Can you say ‘salam’ to non-Muslims? Unpicking the confusion that the salam is exclusively for Muslims.

Can you say 'salam' to non-Muslims? Unpicking the confusion that the salam is exclusively for Muslims.

Common misconceptions – due to the misapplication of hadith

There is common opinion that you should not greet non-Muslims with the salam. Or that you should only reply to them with ‘walaikum‘ not ‘walaikum asalam‘. This opinion is based on the hadith:

Suhayl and Abu Hurayrah (may Allah be please with them) narrated that the Prophet (peace be on him) said:

حَدَّثَنَا قُتَيْبَةُ بْنُ سَعِيدٍ، حَدَّثَنَا عَبْدُ الْعَزِيزِ، – يَعْنِي الدَّرَاوَرْدِيَّ – عَنْ سُهَيْلٍ، عَنْ أَبِيهِ، عَنْ أَبِي هُرَيْرَةَ، أَنَّ رَسُولَ اللَّهِ صلى الله عليه وسلم قَالَ ‏ “‏ لاَ تَبْدَءُوا الْيَهُودَ وَلاَ النَّصَارَى بِالسَّلاَمِ فَإِذَا لَقِيتُمْ أَحَدَهُمْ فِي طَرِيقٍ فَاضْطَرُّوهُ إِلَى أَضْيَقِهِ ‏”

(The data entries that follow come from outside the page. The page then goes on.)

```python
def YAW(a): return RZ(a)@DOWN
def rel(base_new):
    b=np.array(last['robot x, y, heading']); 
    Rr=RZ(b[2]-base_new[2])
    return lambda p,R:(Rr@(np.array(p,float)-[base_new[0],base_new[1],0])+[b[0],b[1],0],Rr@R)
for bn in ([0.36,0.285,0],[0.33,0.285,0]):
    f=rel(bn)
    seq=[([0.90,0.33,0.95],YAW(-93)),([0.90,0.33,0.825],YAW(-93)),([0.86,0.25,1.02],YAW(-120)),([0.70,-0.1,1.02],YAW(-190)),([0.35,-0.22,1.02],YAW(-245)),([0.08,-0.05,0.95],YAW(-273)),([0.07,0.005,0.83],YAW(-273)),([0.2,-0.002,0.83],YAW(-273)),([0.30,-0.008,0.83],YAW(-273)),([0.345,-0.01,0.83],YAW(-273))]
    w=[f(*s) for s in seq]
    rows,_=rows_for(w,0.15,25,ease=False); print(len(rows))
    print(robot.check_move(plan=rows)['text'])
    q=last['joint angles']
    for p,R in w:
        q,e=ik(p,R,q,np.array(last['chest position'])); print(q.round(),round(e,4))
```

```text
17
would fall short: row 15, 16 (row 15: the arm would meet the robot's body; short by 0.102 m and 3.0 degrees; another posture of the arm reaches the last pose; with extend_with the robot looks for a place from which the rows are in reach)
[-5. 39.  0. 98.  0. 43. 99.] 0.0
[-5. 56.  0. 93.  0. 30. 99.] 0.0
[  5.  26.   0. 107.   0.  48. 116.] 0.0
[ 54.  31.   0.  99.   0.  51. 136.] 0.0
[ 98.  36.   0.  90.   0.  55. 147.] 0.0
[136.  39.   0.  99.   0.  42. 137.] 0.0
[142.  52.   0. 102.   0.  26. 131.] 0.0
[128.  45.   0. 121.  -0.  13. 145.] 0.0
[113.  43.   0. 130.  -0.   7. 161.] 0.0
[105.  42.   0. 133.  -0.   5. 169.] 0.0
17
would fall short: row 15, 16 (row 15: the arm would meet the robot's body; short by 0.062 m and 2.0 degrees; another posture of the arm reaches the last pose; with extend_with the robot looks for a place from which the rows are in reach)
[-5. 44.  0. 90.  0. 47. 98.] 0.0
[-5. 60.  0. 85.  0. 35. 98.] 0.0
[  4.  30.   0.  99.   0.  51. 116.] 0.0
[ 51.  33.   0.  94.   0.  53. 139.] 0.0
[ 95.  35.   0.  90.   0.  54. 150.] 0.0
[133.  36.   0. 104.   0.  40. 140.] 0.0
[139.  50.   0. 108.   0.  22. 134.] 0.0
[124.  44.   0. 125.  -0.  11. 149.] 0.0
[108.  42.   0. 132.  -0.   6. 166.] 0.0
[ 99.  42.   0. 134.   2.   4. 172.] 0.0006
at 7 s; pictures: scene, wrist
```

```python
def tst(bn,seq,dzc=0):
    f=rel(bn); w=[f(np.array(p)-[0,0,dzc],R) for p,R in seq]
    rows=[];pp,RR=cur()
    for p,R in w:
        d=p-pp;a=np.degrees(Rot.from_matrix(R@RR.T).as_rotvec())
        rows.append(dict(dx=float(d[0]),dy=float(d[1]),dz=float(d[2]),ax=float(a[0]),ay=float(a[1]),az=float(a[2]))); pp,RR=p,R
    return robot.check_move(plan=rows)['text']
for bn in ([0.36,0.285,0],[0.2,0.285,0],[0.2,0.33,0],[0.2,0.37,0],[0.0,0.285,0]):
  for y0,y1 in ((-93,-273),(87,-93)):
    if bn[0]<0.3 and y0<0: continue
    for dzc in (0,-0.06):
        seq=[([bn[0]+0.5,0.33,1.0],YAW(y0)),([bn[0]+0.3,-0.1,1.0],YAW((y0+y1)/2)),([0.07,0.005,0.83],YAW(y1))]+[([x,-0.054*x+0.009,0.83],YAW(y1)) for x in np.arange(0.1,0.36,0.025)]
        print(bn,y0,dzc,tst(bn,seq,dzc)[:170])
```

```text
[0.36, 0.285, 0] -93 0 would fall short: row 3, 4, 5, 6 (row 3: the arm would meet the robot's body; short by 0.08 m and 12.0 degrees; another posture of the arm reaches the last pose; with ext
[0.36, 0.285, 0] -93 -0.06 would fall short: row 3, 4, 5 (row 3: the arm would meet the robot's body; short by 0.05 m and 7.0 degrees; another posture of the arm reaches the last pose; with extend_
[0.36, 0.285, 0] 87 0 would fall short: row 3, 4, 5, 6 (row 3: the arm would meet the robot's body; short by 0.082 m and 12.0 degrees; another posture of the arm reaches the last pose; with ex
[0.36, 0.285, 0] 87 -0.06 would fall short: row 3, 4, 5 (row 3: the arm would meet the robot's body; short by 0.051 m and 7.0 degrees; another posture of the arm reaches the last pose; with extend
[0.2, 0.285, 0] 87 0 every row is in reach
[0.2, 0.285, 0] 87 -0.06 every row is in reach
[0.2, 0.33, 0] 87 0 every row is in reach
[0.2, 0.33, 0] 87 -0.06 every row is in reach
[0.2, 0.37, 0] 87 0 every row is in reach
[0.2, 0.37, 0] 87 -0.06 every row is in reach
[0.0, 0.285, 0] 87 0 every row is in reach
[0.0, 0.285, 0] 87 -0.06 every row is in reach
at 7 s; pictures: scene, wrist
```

‘Do not greet the Jews and the Christian’s before they greet you, and when you meet any of them on the road force him to go to the narrowest part of it’ [Sahih Muslim 2167a -Book 39, Hadith 16]

This hadith has many issues which make it unreliable, which have been examined in the paper of Dr Hakem Al-Mutairi (Al-I’lam A Study of the Hadith: Do not initiate the Salam to the Mushrikeen), who concluded that the hadith is related to a particular occasion when the Prophet (peace be upon him) was on his way to fight the Jews who had betrayed them in the Battle of Ditch. It is not a hadith from which one can derive general rulings for all times. Its scope is limited to a situation of war when one might encounter the enemy en route. We have a detailed examination of this hadith in our blog.

If we come across an ayah or a hadith which goes against the grain of Islam, we need to delve deeper and discover why that is the case. The context is always at the core of any ruling. In this hadith there are problems with the narrator, who suffered trauma and become confused, as well as the wording of hadith which is inconsistent across different narrations, and most importantly it goes against the main principles of Islam which is being kind and respectful towards everyone. It is very dangerous to take a hadith out of its context and apply it generally. Even if the hadith is narrated in Bukhari or Muslim. However, this hadith was not mentioned by Bukhari in the main part of his book – but in the section with the lowest authenticity.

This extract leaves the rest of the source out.